Military General Raja of Ravella Nayaks
- Monarch: Sadasiva Raya

Personal details
- Parent: Ravella Tippa (father);

Military service
- Allegiance: Vijayanagara Empire
- Battles/wars: Siege of Adoni; Siege of Penugonda; Siege of Gandikota; Siege of Kurnool;

= Ravella Linga II =

Ravella Linga II was a military commander of the Vijayanagara Empire and a member of the Ravella Nayaks family. He served under the regent Rama Raya in the mid-16th century. The Sougandhika-prasavapaharanamu written by Gopala Kavi credits him with capturing the fort of Adoni and driving enemy forces from Penugonda while the Vasucharitramu and Ramarajiyamu mention these conquests during Rama Raya's campaigns. Linga II is described as one of the leading commanders of the Vijayanagara army during Rama Raya's regency.

==Origins==
Ravella Linga II was the son of Ravella Tippa and his wife Peddamma.

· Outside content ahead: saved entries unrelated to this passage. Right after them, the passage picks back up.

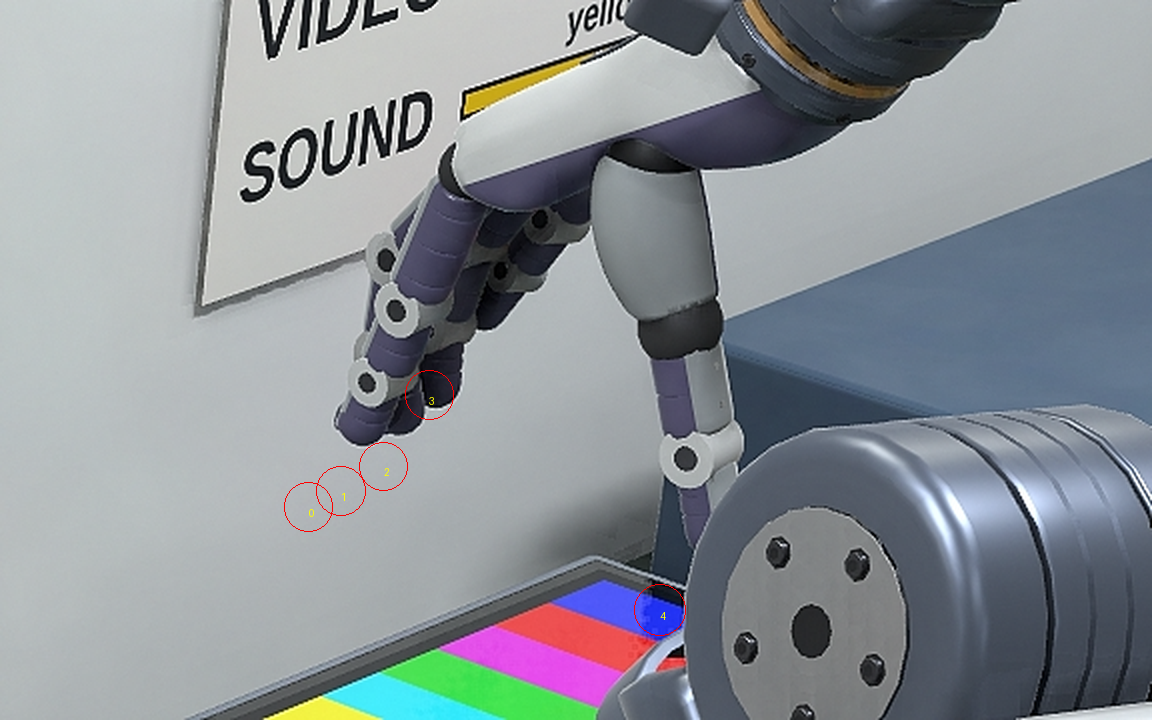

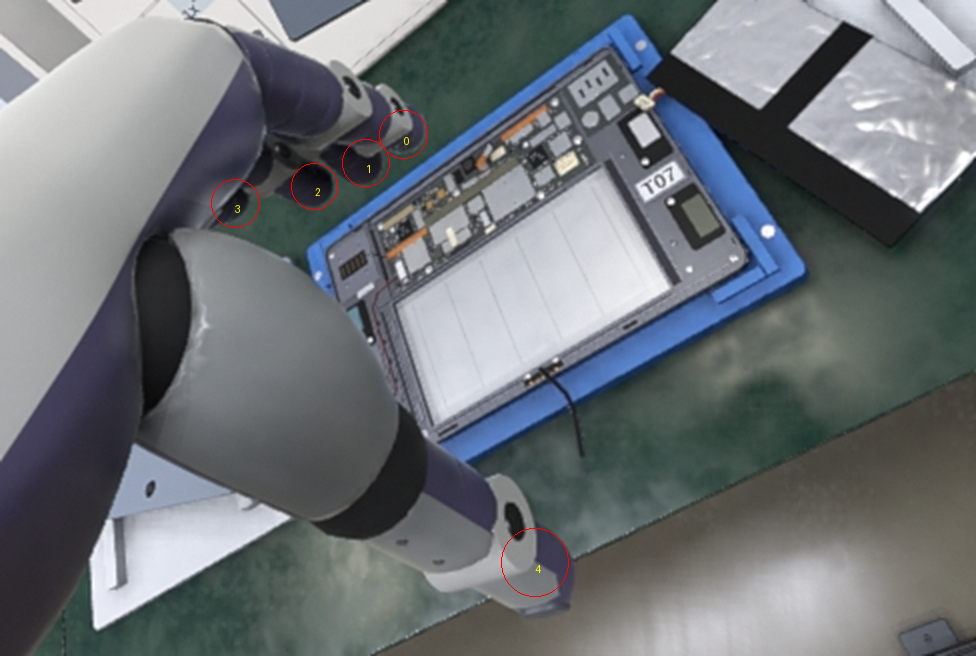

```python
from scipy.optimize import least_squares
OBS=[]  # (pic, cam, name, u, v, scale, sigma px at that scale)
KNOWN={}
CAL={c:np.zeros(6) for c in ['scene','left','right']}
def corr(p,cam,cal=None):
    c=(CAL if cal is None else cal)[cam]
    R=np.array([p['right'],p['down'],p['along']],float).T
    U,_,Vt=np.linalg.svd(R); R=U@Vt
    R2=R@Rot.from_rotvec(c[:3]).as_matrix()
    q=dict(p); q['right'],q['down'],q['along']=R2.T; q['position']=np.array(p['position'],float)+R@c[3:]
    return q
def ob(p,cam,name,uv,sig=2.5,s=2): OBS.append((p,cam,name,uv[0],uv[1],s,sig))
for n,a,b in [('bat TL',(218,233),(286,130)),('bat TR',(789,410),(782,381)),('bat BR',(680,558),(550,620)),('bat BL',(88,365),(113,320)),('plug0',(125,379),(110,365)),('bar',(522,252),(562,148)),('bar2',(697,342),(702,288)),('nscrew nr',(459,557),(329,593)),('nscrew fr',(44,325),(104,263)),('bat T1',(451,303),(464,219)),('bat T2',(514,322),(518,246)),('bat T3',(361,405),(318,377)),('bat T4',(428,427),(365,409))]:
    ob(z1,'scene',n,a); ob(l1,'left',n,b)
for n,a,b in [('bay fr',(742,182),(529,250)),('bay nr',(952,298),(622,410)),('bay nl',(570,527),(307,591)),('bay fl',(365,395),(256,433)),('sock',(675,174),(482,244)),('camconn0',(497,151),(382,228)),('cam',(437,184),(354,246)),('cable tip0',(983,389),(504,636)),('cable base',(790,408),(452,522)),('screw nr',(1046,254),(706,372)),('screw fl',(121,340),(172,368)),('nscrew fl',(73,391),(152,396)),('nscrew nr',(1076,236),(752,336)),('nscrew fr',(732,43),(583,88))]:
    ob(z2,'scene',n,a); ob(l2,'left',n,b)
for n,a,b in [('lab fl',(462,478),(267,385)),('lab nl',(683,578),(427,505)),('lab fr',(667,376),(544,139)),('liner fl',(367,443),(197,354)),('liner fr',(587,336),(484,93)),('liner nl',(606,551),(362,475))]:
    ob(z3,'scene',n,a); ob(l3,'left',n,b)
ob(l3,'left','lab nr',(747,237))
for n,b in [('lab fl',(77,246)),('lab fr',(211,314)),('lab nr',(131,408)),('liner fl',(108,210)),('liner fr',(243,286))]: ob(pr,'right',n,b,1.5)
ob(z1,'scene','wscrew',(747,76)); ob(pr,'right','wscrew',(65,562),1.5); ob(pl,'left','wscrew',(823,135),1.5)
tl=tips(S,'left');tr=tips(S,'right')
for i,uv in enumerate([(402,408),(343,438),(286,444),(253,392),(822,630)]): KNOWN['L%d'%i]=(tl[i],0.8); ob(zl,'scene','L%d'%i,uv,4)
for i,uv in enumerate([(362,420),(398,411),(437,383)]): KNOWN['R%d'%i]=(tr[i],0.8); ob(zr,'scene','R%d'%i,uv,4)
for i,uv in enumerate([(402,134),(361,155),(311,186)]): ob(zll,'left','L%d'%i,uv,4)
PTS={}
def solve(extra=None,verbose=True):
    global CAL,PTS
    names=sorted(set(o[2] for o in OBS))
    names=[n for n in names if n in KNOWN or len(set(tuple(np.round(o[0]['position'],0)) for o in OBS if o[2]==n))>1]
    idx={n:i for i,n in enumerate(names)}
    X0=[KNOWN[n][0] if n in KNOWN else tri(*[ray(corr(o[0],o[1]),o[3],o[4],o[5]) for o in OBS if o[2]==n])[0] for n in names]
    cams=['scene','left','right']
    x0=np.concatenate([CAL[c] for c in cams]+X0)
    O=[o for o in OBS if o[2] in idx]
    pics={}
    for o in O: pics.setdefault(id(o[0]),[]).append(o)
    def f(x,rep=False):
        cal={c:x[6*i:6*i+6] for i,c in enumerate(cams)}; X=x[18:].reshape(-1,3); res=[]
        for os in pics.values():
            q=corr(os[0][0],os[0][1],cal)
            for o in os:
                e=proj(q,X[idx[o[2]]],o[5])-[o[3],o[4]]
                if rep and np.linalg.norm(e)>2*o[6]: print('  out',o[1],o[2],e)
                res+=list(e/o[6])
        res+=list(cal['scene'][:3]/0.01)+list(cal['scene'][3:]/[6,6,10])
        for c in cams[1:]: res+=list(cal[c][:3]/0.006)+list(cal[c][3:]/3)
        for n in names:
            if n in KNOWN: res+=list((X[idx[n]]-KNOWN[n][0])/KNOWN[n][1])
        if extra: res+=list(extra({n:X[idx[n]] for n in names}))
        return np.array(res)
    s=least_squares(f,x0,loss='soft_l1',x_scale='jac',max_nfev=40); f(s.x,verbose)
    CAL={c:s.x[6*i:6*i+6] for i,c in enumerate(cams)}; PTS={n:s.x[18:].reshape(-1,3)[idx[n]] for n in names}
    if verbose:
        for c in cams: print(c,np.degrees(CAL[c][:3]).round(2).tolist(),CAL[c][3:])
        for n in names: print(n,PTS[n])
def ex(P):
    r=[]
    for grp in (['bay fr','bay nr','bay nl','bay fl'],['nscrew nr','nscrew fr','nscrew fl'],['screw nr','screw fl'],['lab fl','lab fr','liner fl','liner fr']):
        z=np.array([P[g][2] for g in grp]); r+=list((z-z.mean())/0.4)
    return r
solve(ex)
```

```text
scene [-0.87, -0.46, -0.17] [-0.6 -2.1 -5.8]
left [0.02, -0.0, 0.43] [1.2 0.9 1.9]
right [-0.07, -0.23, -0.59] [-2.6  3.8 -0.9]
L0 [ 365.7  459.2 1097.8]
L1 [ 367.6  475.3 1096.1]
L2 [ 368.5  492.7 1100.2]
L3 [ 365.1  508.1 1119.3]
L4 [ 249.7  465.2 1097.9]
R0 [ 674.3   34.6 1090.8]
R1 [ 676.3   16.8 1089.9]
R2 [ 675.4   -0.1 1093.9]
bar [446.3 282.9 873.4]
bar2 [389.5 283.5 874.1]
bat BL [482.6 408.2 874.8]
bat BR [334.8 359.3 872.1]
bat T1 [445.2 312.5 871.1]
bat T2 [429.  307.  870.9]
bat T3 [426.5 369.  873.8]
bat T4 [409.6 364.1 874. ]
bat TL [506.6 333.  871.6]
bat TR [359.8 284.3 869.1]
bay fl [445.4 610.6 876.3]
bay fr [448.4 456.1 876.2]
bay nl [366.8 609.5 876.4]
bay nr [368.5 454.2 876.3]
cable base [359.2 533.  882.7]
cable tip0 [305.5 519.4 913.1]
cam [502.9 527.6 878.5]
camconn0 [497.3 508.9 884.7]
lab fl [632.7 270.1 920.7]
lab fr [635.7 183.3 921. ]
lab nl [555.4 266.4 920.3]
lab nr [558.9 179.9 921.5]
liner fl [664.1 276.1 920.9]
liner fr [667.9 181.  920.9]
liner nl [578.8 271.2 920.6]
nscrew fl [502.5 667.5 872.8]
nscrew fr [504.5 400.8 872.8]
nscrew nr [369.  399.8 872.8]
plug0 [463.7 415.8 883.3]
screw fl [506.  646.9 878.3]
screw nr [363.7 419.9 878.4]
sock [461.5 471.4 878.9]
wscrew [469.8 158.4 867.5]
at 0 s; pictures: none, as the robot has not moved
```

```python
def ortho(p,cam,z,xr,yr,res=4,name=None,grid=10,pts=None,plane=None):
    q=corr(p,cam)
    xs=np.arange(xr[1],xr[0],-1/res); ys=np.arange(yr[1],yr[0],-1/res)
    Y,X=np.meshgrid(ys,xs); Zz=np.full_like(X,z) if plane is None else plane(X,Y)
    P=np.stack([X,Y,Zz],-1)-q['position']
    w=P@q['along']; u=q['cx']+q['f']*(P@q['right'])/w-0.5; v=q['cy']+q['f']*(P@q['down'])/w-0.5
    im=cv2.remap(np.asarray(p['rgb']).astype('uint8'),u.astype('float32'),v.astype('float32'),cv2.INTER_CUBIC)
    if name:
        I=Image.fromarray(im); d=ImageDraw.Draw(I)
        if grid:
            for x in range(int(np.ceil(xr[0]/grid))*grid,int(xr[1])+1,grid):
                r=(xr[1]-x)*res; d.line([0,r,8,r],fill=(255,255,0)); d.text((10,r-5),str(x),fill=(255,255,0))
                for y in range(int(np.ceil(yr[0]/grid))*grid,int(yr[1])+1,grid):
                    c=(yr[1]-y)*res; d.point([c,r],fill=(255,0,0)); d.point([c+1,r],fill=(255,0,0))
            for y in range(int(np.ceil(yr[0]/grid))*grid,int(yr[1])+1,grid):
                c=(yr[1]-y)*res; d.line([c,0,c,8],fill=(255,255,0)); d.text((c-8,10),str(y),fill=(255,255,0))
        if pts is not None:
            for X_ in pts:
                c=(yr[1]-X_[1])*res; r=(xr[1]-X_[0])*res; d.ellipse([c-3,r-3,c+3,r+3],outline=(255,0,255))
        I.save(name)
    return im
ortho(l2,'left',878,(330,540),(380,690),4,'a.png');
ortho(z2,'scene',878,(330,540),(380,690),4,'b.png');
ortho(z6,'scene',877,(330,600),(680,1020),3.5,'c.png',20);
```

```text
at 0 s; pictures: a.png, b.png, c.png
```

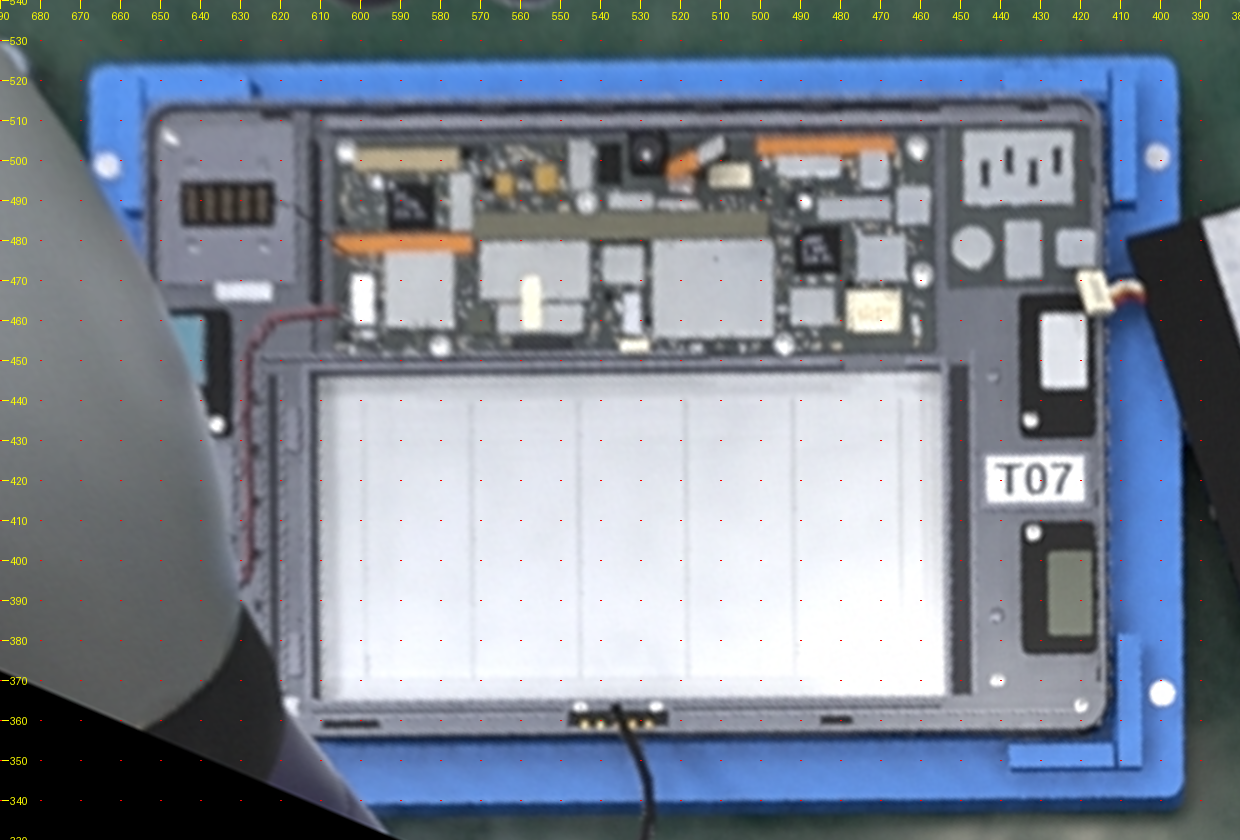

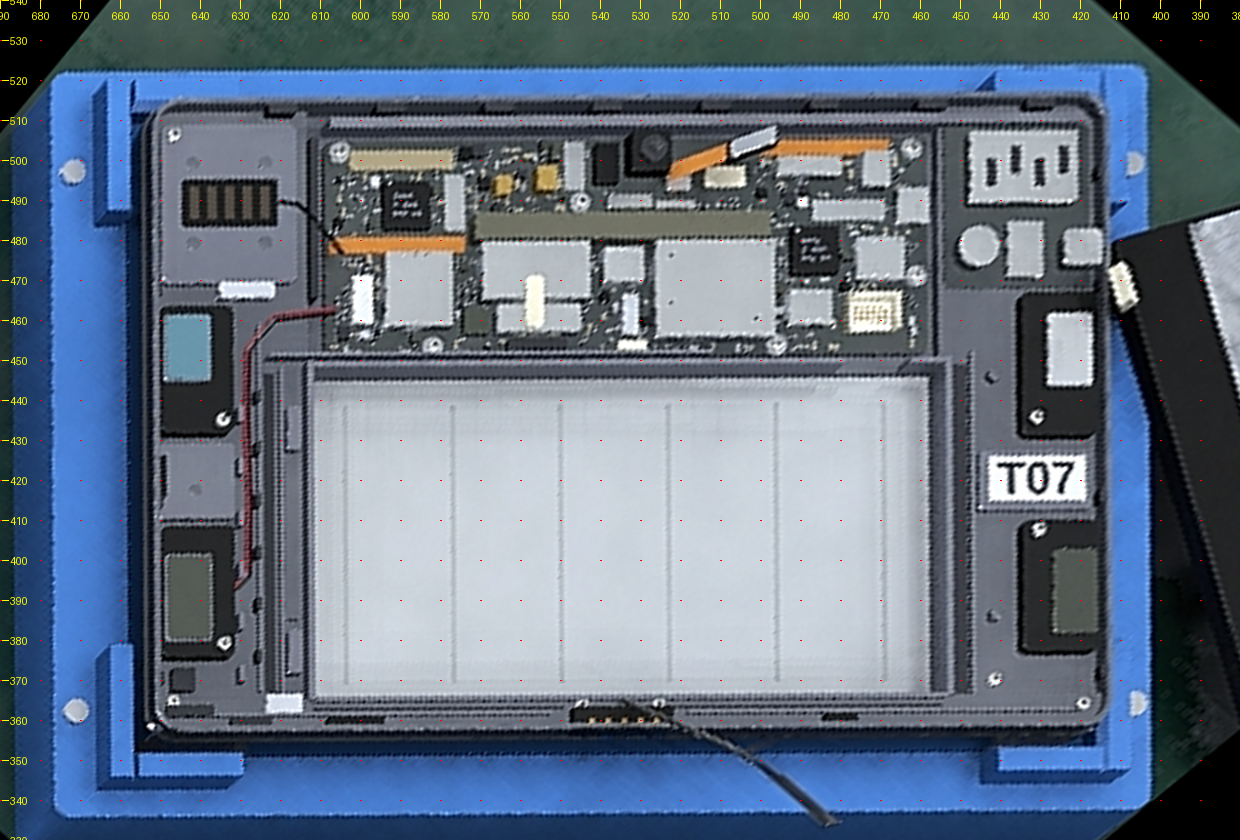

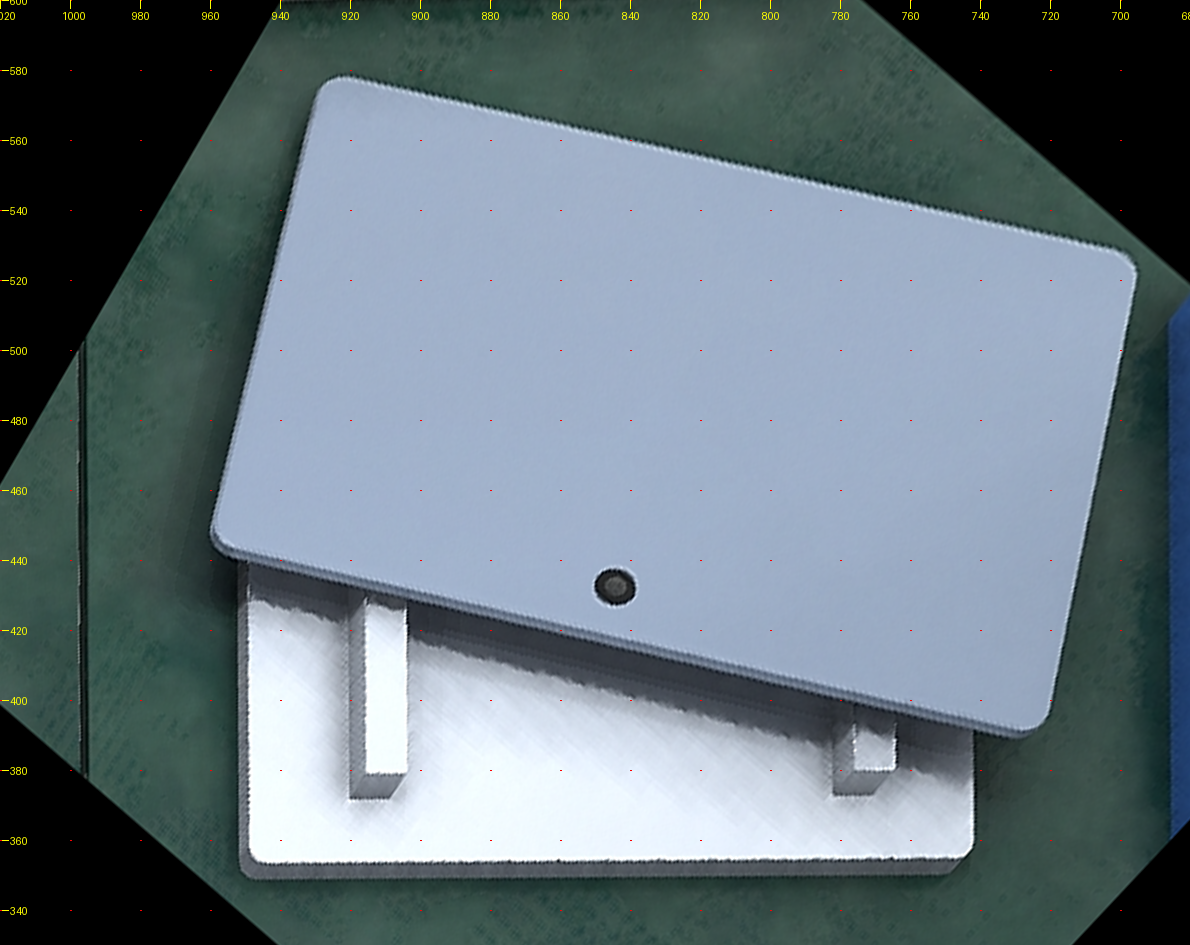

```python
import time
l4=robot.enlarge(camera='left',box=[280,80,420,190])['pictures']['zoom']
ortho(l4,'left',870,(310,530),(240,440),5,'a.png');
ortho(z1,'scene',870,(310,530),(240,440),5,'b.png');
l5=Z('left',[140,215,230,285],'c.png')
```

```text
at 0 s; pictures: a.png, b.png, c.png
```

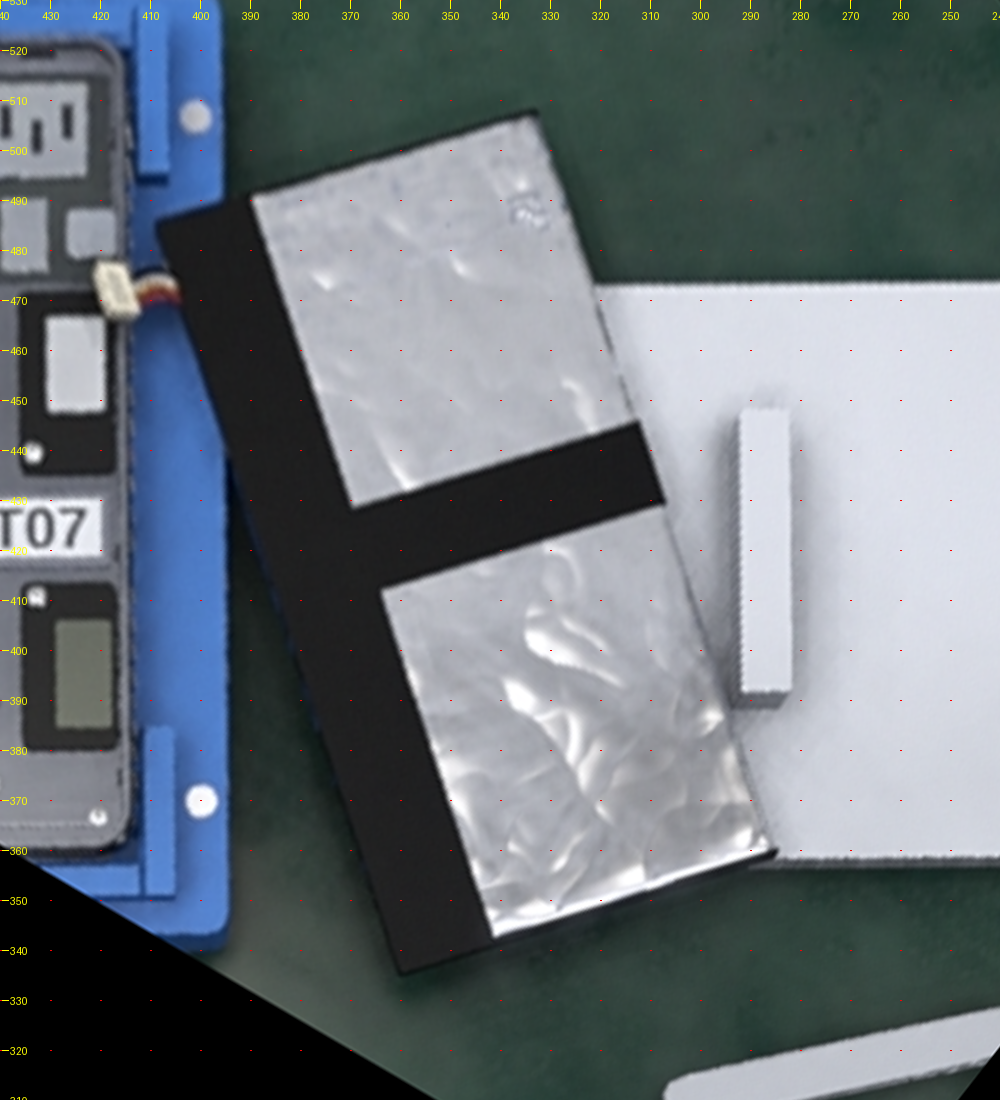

He was a member of the Ravella Nayaks family, a Telugu military clan that served the emperors of the Vijayanagara Empire.

==Military career==
Ravella Linga II accompanied Rama Raya the regent of the Vijayanagara Empire during his military campaigns. he earned the admiration of Rama Raya's brother Venkatadri for his military service. He is credited with capturing the fort of Adoni and driving enemy forces out of Penugonda.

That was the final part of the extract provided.